Por bater o field de 52 entradas, Marcos ficou com um belo prêmio de R$ 23.000 incluindo os bounties. “Satisfeito demais. Fazer uma viagem dessa, poder trazer a patroa para passear e ainda conseguir, no meio de monte de fera, dois títulos, quatro mesas finais, cinco ou seis ITMs… não tem como não estar feliz. Simples assim”, comentou.
Marcos enfrentou uma mesa final com nomes como Thiago Torati, Alê Couto, Thaline Teixeira e Markitos Grassi. “Eu tentei não enfrentar os líderes, tentei ir para os bounties mais curtos.

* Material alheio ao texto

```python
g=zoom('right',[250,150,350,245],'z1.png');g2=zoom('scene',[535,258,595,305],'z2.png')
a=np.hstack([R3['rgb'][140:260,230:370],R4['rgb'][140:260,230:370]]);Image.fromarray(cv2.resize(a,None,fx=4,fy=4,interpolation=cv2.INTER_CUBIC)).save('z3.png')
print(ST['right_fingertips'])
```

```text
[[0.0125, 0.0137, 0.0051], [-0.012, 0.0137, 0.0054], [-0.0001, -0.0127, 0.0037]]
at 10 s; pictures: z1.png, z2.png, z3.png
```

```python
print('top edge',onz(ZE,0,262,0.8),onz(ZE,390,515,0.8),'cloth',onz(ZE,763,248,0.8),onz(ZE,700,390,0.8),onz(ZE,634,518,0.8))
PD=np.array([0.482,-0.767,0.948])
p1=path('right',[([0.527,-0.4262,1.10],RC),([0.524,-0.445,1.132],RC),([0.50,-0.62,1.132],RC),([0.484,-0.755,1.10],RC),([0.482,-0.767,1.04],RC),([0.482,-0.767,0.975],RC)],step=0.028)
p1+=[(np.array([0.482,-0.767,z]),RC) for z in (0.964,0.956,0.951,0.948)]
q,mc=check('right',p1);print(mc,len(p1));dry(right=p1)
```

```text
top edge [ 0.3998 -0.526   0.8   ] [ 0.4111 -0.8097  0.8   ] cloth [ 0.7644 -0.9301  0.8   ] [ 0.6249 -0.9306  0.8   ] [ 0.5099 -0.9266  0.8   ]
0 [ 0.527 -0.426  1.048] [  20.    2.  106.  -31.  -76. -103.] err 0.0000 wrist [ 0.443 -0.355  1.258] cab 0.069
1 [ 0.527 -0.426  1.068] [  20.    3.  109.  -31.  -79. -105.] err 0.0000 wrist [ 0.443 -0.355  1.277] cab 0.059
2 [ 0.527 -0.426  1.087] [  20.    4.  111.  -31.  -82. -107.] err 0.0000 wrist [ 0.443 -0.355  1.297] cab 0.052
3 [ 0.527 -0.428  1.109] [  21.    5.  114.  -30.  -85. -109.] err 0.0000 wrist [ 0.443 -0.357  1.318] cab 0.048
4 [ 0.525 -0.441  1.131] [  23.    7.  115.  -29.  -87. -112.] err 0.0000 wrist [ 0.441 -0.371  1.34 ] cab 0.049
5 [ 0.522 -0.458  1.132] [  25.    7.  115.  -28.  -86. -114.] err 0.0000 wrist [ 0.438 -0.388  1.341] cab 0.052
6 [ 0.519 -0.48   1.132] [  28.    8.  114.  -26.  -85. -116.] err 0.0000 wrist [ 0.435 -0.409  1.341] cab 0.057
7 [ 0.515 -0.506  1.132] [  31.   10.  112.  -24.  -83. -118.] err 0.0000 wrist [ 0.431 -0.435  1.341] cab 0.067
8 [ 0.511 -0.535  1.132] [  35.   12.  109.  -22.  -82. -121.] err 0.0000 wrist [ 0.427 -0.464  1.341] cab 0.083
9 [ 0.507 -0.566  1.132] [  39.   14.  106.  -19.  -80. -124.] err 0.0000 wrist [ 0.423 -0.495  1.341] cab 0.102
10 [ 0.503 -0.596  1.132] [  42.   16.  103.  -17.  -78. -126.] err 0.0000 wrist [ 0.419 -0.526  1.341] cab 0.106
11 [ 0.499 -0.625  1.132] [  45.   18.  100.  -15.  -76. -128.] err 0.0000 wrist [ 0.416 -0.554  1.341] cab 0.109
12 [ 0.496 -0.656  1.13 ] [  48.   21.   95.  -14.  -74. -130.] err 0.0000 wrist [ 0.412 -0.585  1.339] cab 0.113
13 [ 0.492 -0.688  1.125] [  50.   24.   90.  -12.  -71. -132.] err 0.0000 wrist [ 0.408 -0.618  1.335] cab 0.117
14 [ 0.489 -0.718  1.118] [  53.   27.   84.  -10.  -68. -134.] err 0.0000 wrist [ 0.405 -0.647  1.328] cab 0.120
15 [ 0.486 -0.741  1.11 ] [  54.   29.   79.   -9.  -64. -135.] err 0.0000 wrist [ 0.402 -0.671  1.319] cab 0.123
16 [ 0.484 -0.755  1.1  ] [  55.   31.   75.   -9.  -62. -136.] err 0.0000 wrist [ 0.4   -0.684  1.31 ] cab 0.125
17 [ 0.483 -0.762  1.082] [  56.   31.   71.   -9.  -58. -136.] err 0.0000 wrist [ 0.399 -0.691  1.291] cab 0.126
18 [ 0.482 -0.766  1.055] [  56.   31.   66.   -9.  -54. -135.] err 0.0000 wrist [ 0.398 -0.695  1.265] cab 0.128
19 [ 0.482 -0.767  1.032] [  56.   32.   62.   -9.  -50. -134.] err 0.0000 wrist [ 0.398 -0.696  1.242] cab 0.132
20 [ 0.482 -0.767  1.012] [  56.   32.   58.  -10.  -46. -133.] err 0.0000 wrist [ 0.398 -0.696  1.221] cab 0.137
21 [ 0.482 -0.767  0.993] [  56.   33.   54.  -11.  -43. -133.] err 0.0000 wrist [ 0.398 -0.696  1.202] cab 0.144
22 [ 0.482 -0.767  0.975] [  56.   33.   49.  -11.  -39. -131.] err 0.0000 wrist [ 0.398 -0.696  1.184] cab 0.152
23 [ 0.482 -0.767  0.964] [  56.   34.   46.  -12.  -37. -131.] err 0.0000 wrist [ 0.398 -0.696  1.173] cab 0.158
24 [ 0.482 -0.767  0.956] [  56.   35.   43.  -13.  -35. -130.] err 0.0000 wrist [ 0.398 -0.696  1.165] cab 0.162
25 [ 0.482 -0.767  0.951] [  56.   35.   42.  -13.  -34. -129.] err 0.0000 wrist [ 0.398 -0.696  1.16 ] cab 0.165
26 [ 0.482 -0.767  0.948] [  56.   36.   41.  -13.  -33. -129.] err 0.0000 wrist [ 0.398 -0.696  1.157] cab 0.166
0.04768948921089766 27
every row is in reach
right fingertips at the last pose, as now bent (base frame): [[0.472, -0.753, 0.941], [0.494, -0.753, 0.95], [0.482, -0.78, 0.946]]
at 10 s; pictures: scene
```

Me segurei, mas o jogo fluiu tranquilo, me ajudou. Consegui uma runnada boa com um flipzinho bom. Tudo funcionou bem”, analisou o campeão.
Santista venceu o Turbo 500 dois dias atrás. Ele veio para a etapa de Iguazú como uma forma de recompensa por ter conquistado o título de campeão do ranking do Catarinense. “O título do catarinense deu as cinco próximas etapas. Fortaleza estamos lá, Rio também, agora é continuar indo para cima dos títulos maiores que eu ainda não tenho os troféus do Main Event e do High Roller, mas os menores estão vindo”, finalizou.
No fim das contas no Mega KO, Santista enfrentou Hanna Trad. Depois do flop KQ6, eles se envolveram em all in e call. O AK de Marcos segurou contra o K5 do adversário para muita celebração no salão do City Center Iguazú.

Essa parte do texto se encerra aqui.